American Indian Baskets

This exhibition includes baskets from many Indian tribes in North America and offers insights into the individual regions and histories of each tribe. The botanical fibers and materials used for dyes in the baskets reflect the locales in which the baskets were produced while the decorative patterns and methods of ornamentation reveal much about the characteristics of the tribes.

Because indigenous botanical fibers vary greatly in the regions from which these baskets emanated, this is an extremely diversified collection.
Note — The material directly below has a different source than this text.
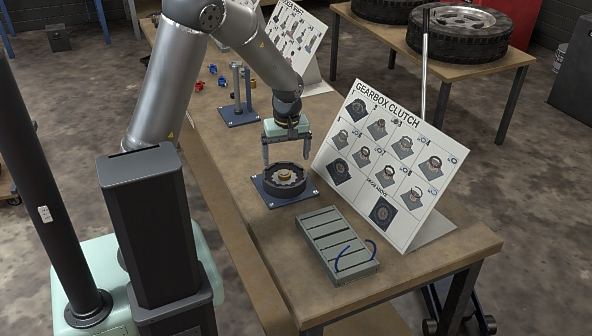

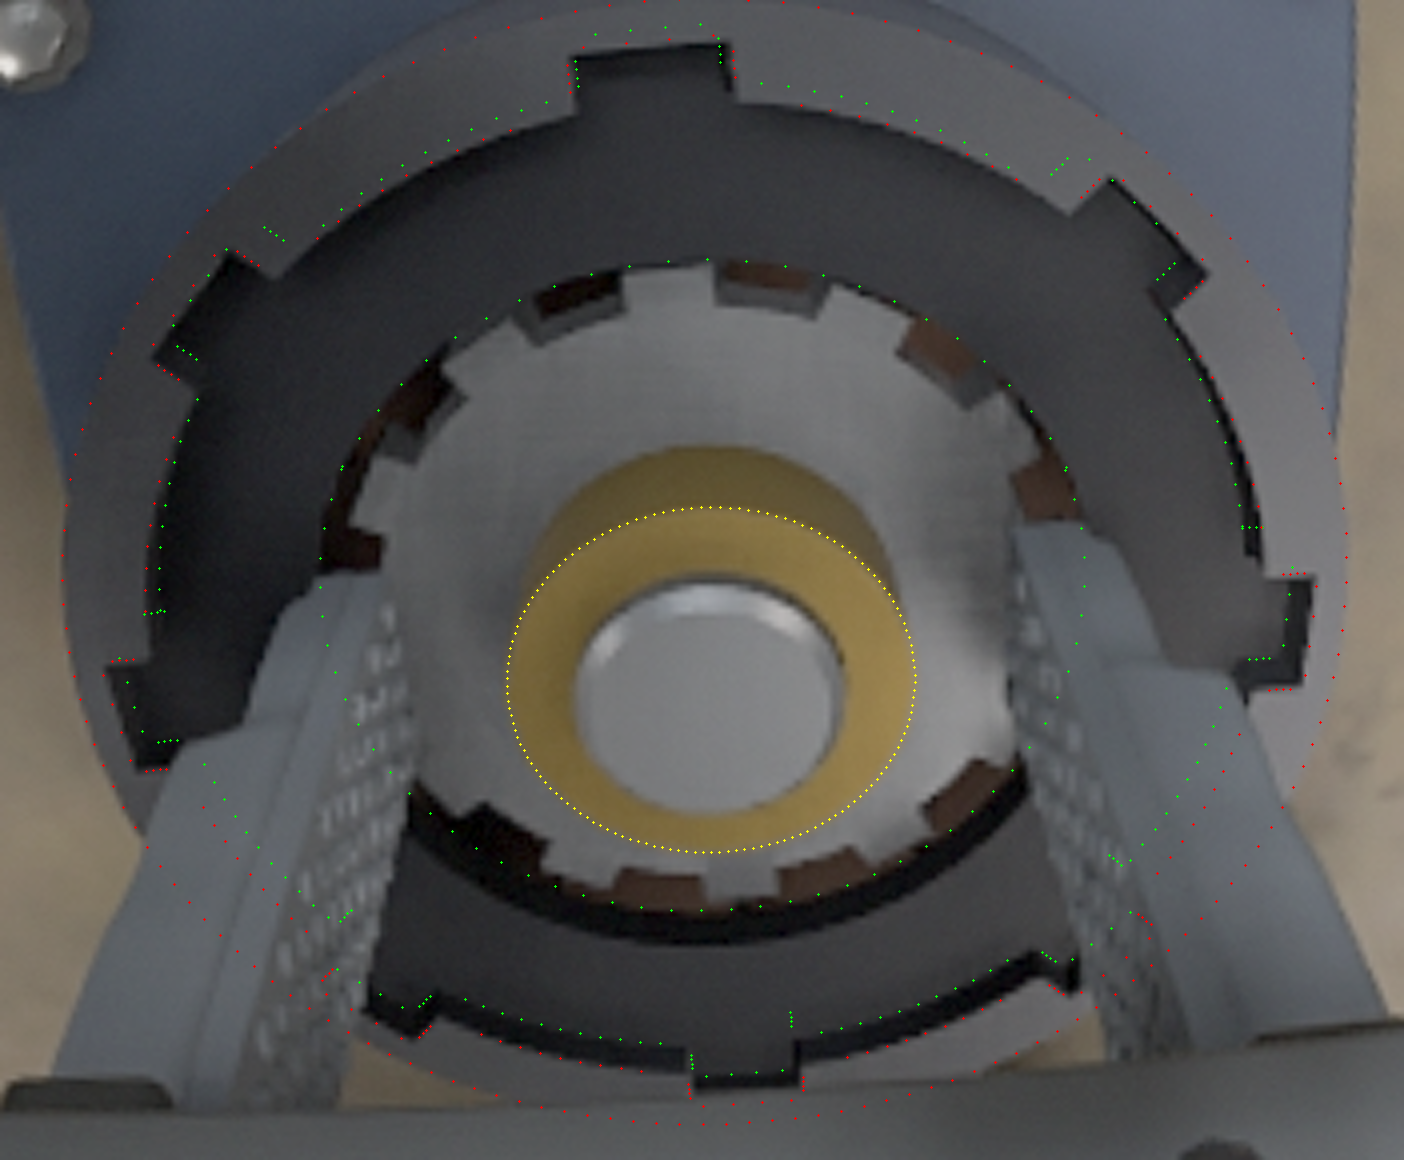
Display items include a Haida split root basket, an Alaskan beach grass basket, a large Mohican covered basket of woven elm splints, Santa Domingo and San Juan willow baskets, a Choctaw basket plaited of dyed river cane, and a Cherokee wicker weave buckbrush or honeysuckle basket.

Baskets were intimately associated with the most important stages of life, including birth, puberty, marriage and death. Among the display items commemorating important events are Apache and Navaho wedding baskets and a Hopi reward plaque.

Indians also used baskets for a variety of household and utility purposes. Some of the uses are suggested by the following pieces: a Southwest pitch sealed twine canteen, a dyed willow olla, a Rappahannock household storage basket from Virginia and a western Klamath rafia basket.

Baskets and photographs of baskets in all five major weaves -- coil, twine, twill, wicker and imbricated -- are included in this display.

Many fine Northwest coast baskets, along with examples of baskets from the Southeast, Northeast, Plains and Woodland tribes, make up this exhibition. Highlights include several Makah oval and lidded baskets and an Apache figural basket decorated with people and deer.